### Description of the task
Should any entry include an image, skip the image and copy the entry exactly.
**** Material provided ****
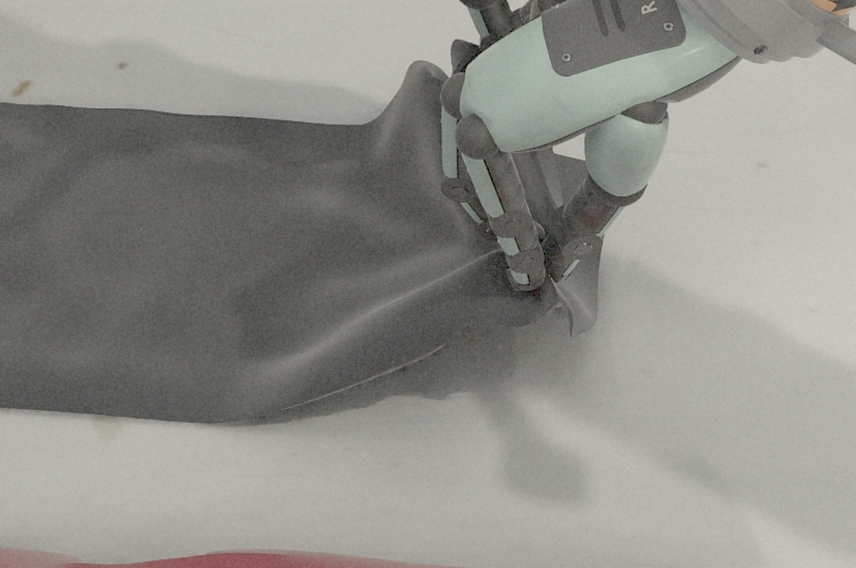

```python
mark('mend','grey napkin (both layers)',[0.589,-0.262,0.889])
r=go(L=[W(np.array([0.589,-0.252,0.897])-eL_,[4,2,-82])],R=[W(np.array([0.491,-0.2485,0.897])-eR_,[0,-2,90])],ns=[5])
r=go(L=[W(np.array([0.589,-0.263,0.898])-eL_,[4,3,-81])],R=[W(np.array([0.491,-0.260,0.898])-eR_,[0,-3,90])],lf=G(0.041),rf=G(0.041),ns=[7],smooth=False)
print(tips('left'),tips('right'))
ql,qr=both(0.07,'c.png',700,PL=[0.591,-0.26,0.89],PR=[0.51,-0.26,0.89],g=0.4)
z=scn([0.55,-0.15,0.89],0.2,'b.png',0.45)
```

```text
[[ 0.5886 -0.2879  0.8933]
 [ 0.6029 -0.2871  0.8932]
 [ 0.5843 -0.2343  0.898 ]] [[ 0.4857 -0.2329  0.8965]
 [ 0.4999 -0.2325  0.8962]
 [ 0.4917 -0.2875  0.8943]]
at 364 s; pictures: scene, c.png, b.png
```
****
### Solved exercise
```python
mark('mend','grey napkin (both layers)',[0.589,-0.262,0.889])
r=go(L=[W(np.array([0.589,-0.252,0.897])-eL_,[4,2,-82])],R=[W(np.array([0.491,-0.2485,0.897])-eR_,[0,-2,90])],ns=[5])
r=go(L=[W(np.array([0.589,-0.263,0.898])-eL_,[4,3,-81])],R=[W(np.array([0.491,-0.260,0.898])-eR_,[0,-3,90])],lf=G(0.041),rf=G(0.041),ns=[7],smooth=False)
print(tips('left'),tips('right'))
ql,qr=both(0.07,'c.png',700,PL=[0.591,-0.26,0.89],PR=[0.51,-0.26,0.89],g=0.4)
z=scn([0.55,-0.15,0.89],0.2,'b.png',0.45)
```

```text
[[ 0.5886 -0.2879  0.8933]
 [ 0.6029 -0.2871  0.8932]
 [ 0.5843 -0.2343  0.898 ]] [[ 0.4857 -0.2329  0.8965]
 [ 0.4999 -0.2325  0.8962]
 [ 0.4917 -0.2875  0.8943]]
at 364 s; pictures: scene, c.png, b.png
```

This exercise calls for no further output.